Aflojó una bufanda que la chica tenía alrededor del cuello y a duras penas consiguió desabrochar el botón del jean en el que estaba literalmente enfundada. ¿Cómo hará para ponérselo?, pensó para sus adentros. Notó que una de sus mejillas se había lastimado al caerse. En cuclillas, volvió a mirar en derredor buscando a alguien, o algún negocio. No pasaba un alma a esa hora de la noche.
Mientras trataba de ordenarse mentalmente, buscando en su cerebro alguna alternativa posible, la chica empezó a estremecerse violentamente, con convulsiones que golpeaban contra el suelo su cabeza, sus brazos, sus piernas. No sabía cómo protegerla, cómo evitar que se lastimara más. Gritó con todas sus fuerzas pidiendo que lo ayuden, socorro, auxilio; mientras trataba vanamente de inmovilizarla.
Fugazmente recordó que los epilépticos pueden ahogarse con su propia lengua o mordérsela, pero no conseguía abrirle la boca.
Montado sobre ella, se preguntó cuánto podría durar este ataque, se sentía cansado frente a esa fuerza sobrehumana que se le oponía. Vino a su mente una imagen de su niñez, cuando jugaban entre hermanos y primos a Titanes en el Ring, y ganaba el que mantuviera la espalda del adversario contra el piso hasta contar tres. Pero esta vez no era joda.
De pronto, escuchó el ulular de una sirena muy cerca.

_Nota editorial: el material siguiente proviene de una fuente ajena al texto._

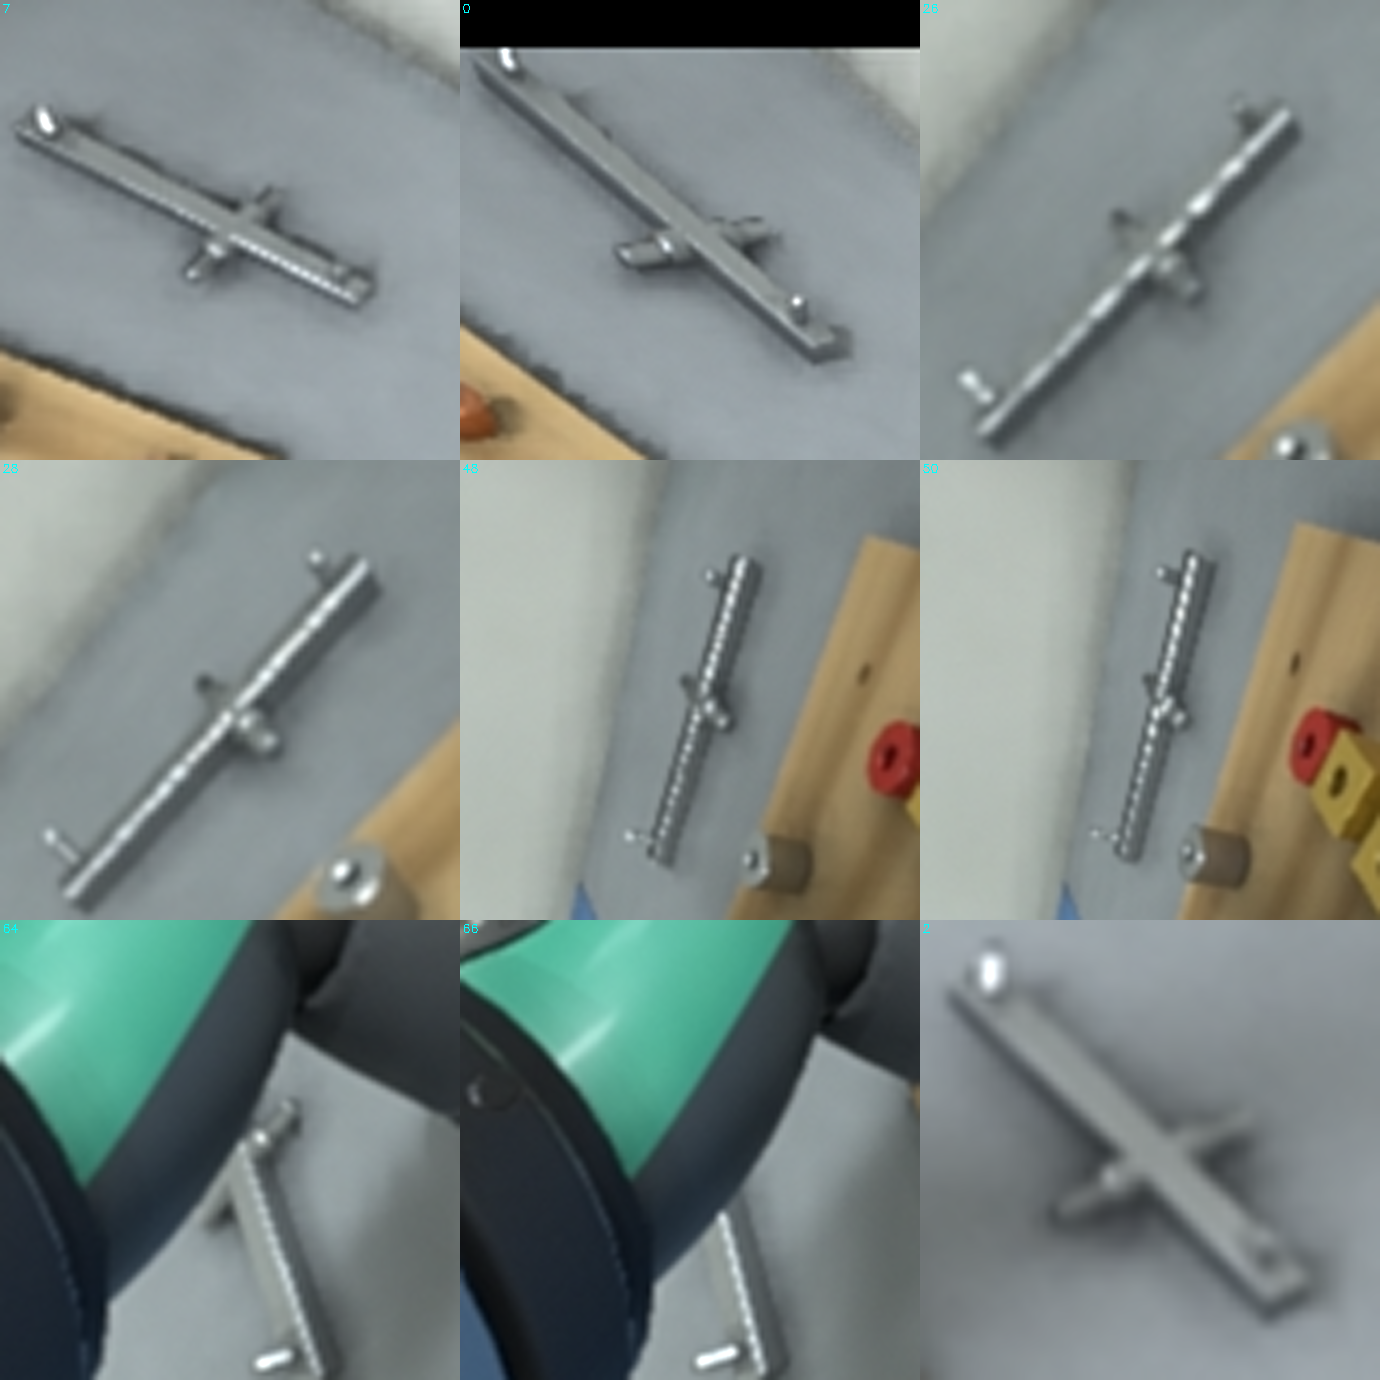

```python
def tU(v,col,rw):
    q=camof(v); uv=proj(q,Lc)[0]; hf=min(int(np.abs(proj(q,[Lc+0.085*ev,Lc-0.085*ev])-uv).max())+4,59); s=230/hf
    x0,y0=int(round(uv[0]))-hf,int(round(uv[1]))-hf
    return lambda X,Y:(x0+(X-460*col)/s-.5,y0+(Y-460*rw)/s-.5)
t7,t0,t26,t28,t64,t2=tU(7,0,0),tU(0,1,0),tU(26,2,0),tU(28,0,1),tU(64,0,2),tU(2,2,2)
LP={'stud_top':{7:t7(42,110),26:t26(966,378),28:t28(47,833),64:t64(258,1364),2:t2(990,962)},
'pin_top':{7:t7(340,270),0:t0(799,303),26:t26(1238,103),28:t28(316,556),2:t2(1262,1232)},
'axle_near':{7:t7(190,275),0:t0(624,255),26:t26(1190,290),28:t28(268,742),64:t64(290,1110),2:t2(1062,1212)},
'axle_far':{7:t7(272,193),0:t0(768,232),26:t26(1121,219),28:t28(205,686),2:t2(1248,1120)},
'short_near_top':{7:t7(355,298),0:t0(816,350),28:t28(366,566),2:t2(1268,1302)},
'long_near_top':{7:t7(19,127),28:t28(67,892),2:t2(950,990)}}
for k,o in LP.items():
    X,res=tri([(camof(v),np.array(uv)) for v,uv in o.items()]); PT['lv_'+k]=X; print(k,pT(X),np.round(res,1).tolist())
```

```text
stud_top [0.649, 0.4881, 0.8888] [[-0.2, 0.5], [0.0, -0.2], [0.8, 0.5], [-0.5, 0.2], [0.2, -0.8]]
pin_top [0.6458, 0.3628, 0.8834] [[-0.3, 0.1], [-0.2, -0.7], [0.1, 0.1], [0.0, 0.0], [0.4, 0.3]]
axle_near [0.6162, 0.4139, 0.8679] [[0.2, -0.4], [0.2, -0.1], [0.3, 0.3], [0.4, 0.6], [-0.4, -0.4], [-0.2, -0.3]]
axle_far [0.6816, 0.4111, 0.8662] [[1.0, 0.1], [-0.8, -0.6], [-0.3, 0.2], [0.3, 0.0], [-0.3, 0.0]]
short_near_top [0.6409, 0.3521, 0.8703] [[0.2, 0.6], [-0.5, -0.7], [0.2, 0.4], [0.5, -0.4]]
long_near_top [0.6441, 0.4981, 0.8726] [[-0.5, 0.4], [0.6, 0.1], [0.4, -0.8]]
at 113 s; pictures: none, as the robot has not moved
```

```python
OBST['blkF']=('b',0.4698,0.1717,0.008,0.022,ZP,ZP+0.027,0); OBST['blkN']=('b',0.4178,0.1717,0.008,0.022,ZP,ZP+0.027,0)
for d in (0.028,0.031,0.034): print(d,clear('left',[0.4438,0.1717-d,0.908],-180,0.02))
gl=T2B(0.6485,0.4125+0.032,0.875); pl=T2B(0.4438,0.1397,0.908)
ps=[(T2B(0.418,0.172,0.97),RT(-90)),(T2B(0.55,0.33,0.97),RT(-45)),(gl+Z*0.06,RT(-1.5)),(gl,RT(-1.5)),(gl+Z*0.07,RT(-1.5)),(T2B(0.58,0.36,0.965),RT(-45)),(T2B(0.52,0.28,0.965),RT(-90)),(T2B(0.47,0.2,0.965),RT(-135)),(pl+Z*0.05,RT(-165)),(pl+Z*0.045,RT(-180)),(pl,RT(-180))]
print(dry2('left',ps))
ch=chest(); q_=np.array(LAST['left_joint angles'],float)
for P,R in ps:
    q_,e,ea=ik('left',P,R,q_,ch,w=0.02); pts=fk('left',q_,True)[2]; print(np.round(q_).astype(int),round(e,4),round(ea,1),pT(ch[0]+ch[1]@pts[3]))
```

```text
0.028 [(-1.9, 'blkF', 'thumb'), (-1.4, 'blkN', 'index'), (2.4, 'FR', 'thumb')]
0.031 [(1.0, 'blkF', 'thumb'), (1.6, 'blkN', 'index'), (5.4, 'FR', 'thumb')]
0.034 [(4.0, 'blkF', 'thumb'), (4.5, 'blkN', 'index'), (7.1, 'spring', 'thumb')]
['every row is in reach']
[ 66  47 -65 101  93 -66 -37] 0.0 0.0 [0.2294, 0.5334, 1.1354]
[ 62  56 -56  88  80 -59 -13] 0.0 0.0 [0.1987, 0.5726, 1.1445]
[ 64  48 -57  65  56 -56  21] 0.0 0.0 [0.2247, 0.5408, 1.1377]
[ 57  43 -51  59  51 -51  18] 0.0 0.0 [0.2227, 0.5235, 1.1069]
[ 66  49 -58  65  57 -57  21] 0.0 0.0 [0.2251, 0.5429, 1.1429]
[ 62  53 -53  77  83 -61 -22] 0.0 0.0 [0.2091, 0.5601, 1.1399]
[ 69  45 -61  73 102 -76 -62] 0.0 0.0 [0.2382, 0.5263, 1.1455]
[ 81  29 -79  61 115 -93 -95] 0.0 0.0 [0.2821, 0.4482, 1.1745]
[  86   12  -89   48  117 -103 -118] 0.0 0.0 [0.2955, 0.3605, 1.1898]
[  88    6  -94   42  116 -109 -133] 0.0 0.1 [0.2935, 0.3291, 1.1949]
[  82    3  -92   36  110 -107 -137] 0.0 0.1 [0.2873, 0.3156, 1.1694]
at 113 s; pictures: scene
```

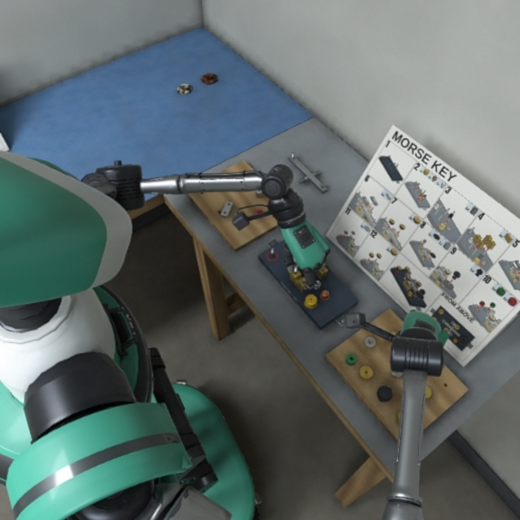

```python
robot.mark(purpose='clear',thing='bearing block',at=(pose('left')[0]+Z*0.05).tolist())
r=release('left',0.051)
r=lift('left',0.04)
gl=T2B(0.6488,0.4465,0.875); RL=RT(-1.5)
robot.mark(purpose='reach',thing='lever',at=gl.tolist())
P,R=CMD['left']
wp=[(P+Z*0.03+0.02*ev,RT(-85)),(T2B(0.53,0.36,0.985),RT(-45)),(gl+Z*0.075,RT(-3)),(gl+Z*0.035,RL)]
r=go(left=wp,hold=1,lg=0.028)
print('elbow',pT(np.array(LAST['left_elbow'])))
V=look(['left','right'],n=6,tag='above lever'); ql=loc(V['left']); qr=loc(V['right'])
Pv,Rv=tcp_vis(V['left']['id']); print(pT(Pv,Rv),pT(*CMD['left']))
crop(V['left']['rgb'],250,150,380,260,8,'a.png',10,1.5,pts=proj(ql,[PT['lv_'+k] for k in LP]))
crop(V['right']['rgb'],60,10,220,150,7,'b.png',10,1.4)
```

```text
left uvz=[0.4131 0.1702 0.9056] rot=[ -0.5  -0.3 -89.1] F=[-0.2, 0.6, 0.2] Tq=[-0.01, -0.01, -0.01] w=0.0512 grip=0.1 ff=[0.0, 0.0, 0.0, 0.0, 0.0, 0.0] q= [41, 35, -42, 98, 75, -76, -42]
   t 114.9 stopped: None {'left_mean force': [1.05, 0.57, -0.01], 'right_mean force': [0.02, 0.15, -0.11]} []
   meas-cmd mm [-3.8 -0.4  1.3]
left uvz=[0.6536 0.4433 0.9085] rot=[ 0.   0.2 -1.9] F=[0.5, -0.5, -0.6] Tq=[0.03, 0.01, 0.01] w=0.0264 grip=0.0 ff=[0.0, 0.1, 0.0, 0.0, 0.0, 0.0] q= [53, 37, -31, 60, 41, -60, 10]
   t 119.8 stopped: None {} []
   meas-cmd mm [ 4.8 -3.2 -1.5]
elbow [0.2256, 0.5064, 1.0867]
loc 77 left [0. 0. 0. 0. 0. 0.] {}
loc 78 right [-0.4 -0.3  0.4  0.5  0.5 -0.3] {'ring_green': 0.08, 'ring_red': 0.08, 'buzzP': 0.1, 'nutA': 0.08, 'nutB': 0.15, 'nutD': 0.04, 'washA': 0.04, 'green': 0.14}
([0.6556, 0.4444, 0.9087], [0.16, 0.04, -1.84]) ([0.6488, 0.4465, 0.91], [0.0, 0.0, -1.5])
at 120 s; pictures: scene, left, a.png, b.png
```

Aliviado, pensó que en la ambulancia podría haber un médico, aunque sea un enfermero que entienda algo. Y que se hagan cargo, y que yo pueda volver a la seguridad de mi auto, y me pueda ir a mi casa, calentito y seco, donde están los que me quieren, y yo les cuente que cumplí con mi buena acción del día.
Una luz roja intermitente iluminaba cíclicamente la esquina y se escuchaba un motor regulando. Gritó nuevamente pidiendo ayuda.
Escuchó entonces una voz aguardentosa que le decía:¡Yo te voy a ayudar, violador hijo de puta! Mientras le apuntaba con una Itaka que sonó en la noche con un estampido fuerte, imprevisto, sorpresivo, que se fue alejando con un eco extraño y reverberante. Sintió como un empujón que lo volteó y un ardor quemante en la espalda. Quedó mirando al cielo, sintiendo en su cara que empezaba nuevamente a llover, suponiendo que la bala lo habría rozado, porque la espalda ya no le dolía. Pensaba cómo iba a hacer para aclarar este gran malentendido. Veía borrosas figuras uniformadas que dieron paso a una luz intensa. Su último pensamiento fue: qué boludez esto de morirse de confusión.